Despite the global effort to control the AIDS pandemic, HIV infections continue to spread relatively unabated in many parts of the world. Recent figures from the World Health Organization (WHO) suggest that close to 33 million people are living with HIV infection worldwide, with more than two thirds of these individuals living in developing countries with limited resources. While some countries have demonstrated remarkable success in reducing the burden of HIV/AIDS, others still struggle to identify infected individuals, reduce transmission rates through behavioral interventions, and implement effective treatment programs for infected individuals. Many high-incidence countries have limited resources for health care and rudimentary health care systems and hence are unable to implement health care plans to address complex issues such as HIV/AIDS prevention and care. Although several government initiatives and international organizations are making a difference through partnerships and capacity building, it is clear that the existing capacity of treatment programs will not be sufficient to handle the number of infected people who require treatment in the future.
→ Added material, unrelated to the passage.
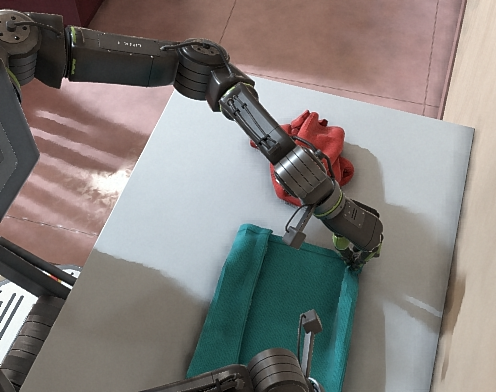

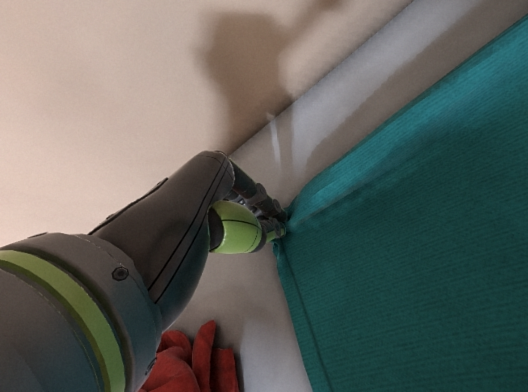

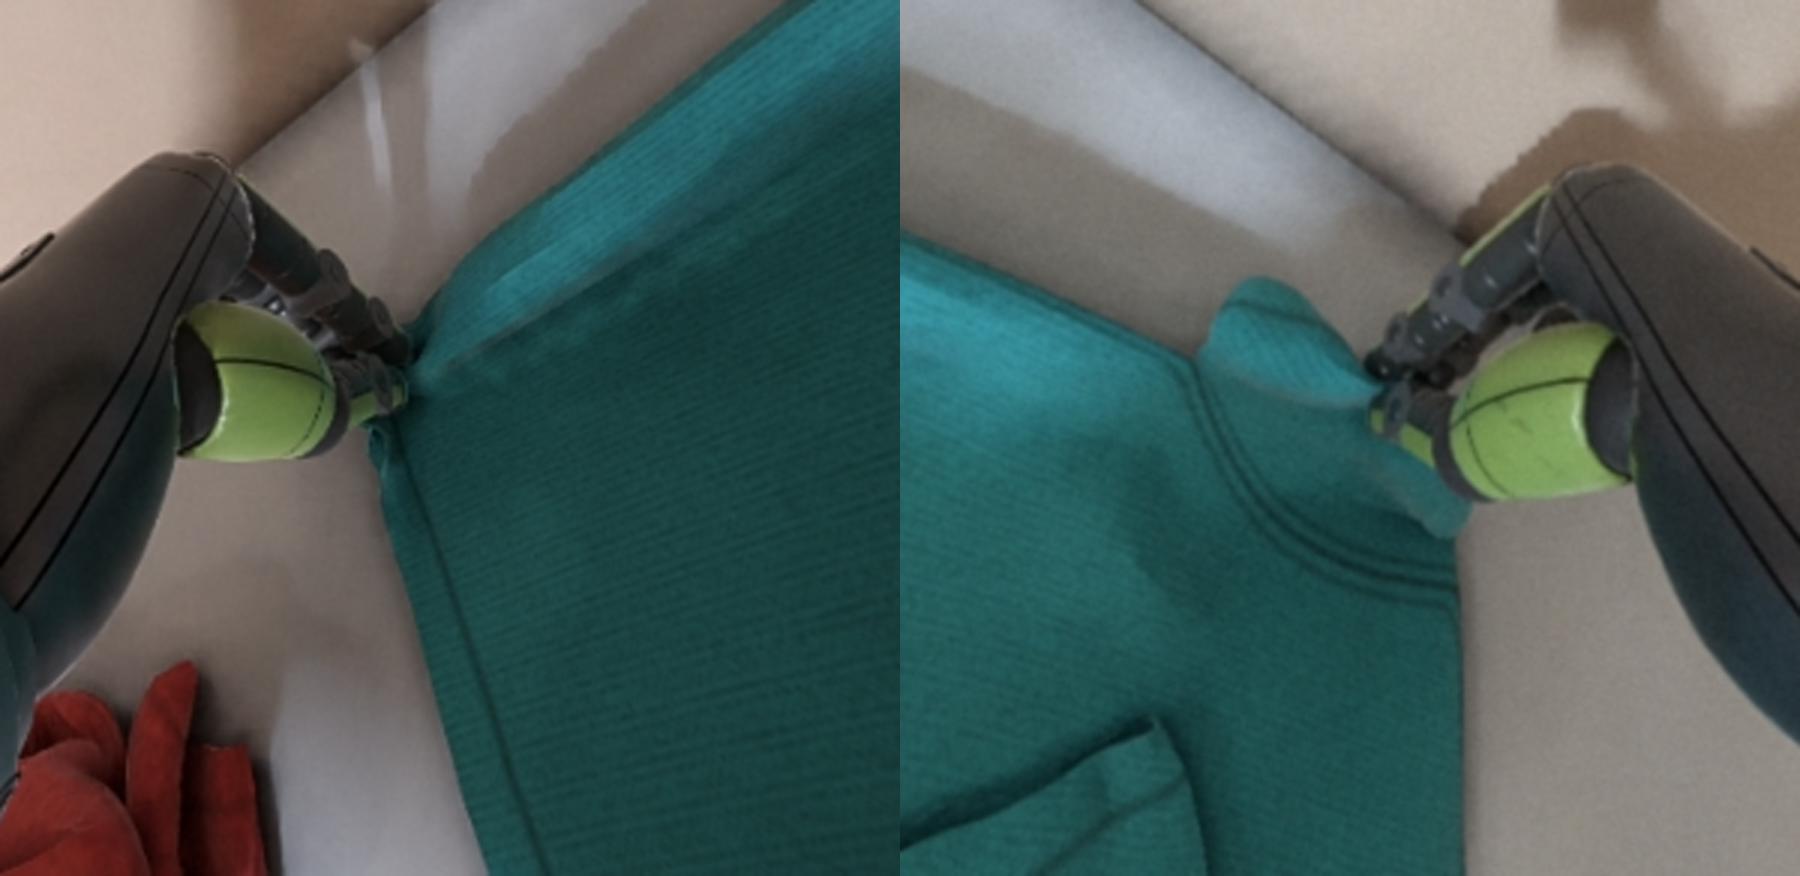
Identifying those who are acutely infected is a priority both in terms of behavioral and biological factors that make them the catalyst of the epidemic. Based on mounting evidence from pathogenesis and clinical trial studies in RLS, risk behavior reduction counseling can control subsequent transmission events, and together with early HAART intervention, should theoretically reduce incidence rates. Yet, this task is particularly challenging as the trend in HIV-1 transmission is moving away from urban settings into rural settings with women being disproportionately affected by the epidemic. In fact, this shift is being observed worldwide regardless of the resources, as more vulnerable populations are being exposed to HIV-1 due to poverty, lack of education and gender inequality, resulting in the highest incidence in the most difficult to reach subpopulations.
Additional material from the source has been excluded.